Oknum polisi yang terbukti melakukan pungutan liar (pungli) sebesar Rp 1 juta di kawasan Colombo, Surabaya, kini menghadapi sanksi berat. Kapolrestabes Surabaya, Kombes Pol Pasma Royce, telah mengeluarkan perintah tegas untuk mendemosi dan memutasi oknum tersebut sebagai bentuk penegakan disiplin.
Kasus yang membelit anggota kepolisian ini sontak menjadi sorotan publik di Surabaya. Besaran pungli yang terungkap, yakni Rp 1 juta, dianggap cukup signifikan dan mencoreng citra institusi Polri di mata masyarakat.
Menanggapi hal tersebut, Kombes Pol Pasma Royce menegaskan komitmennya untuk memberantas segala bentuk pelanggaran, termasuk pungli. “Saya sudah perintahkan untuk didemosi dan dimutasi oknum yang melakukan pungli itu,” ujar Kombes Pol Pasma Royce, menanggapi pertanyaan wartawan pada Kamis (13/6/2024).
Lebih lanjut, Kombes Pol Pasma Royce menekankan bahwa tindakan tegas ini diambil untuk memberikan efek jera dan menjaga kepercayaan publik terhadap kepolisian. Ia juga mengimbau seluruh jajarannya untuk tidak melakukan tindakan serupa yang dapat merugikan masyarakat dan institusi.
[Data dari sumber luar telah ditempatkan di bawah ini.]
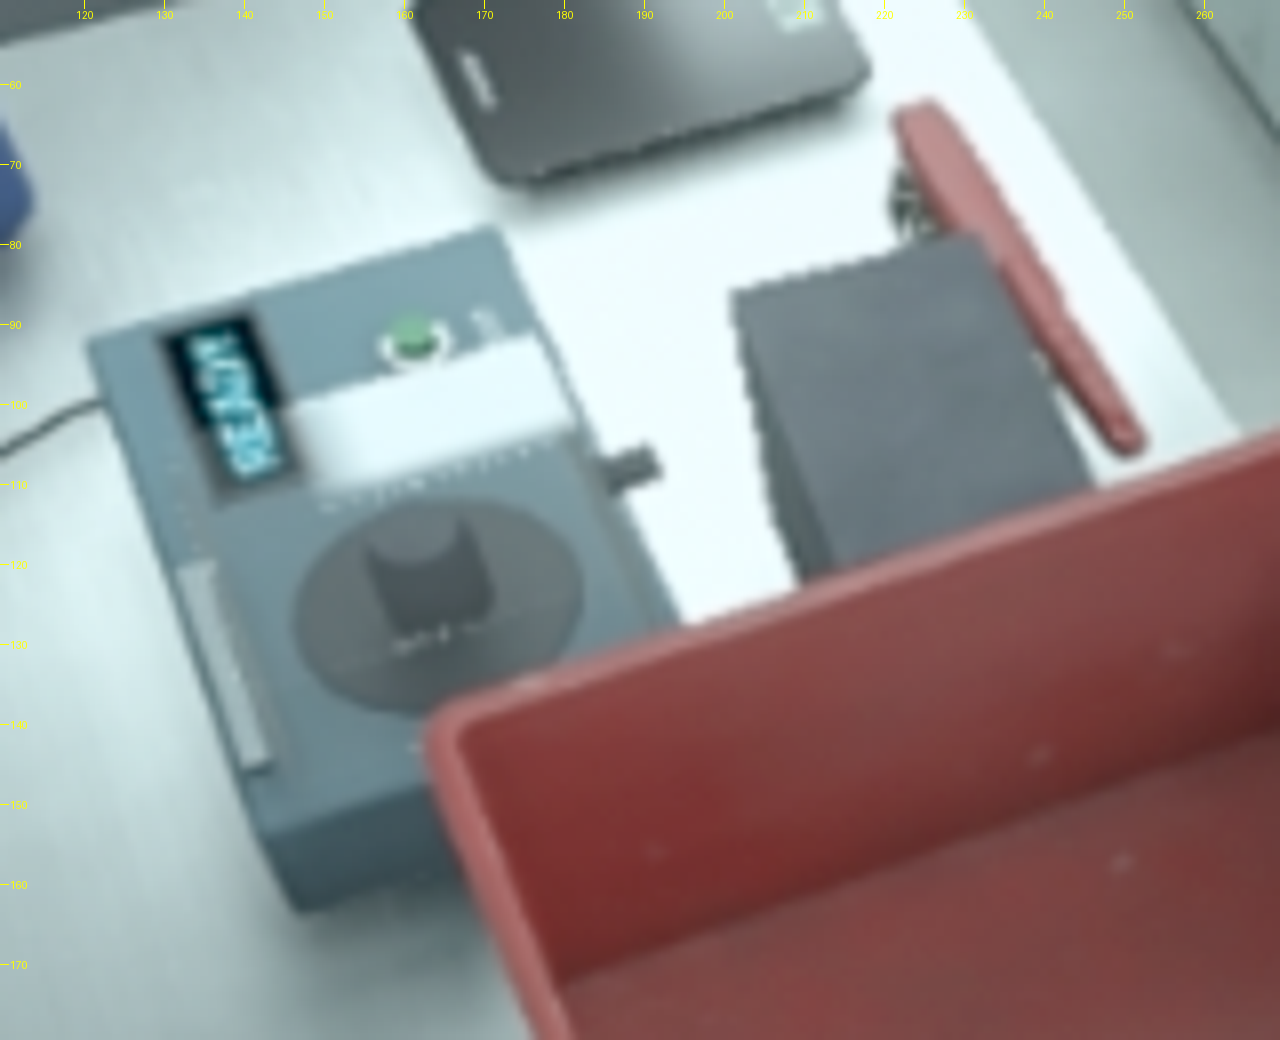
Perintah mutasi dan demosi ini diharapkan dapat menjadi peringatan keras bagi oknum lain yang mungkin memiliki niat serupa. Selain sanksi disiplin, proses hukum lebih lanjut juga tidak menutup kemungkinan akan ditempuh tergantung pada hasil penyelidikan mendalam yang dilakukan.
Kasus pungli di kawasan Colombo ini menjadi bukti bahwa pengawasan internal di lingkungan kepolisian terus ditingkatkan. Kapolrestabes Surabaya berjanji akan terus menindak tegas setiap pelanggaran yang terjadi, demi terciptanya citra Polri yang bersih dan profesional di mata masyarakat.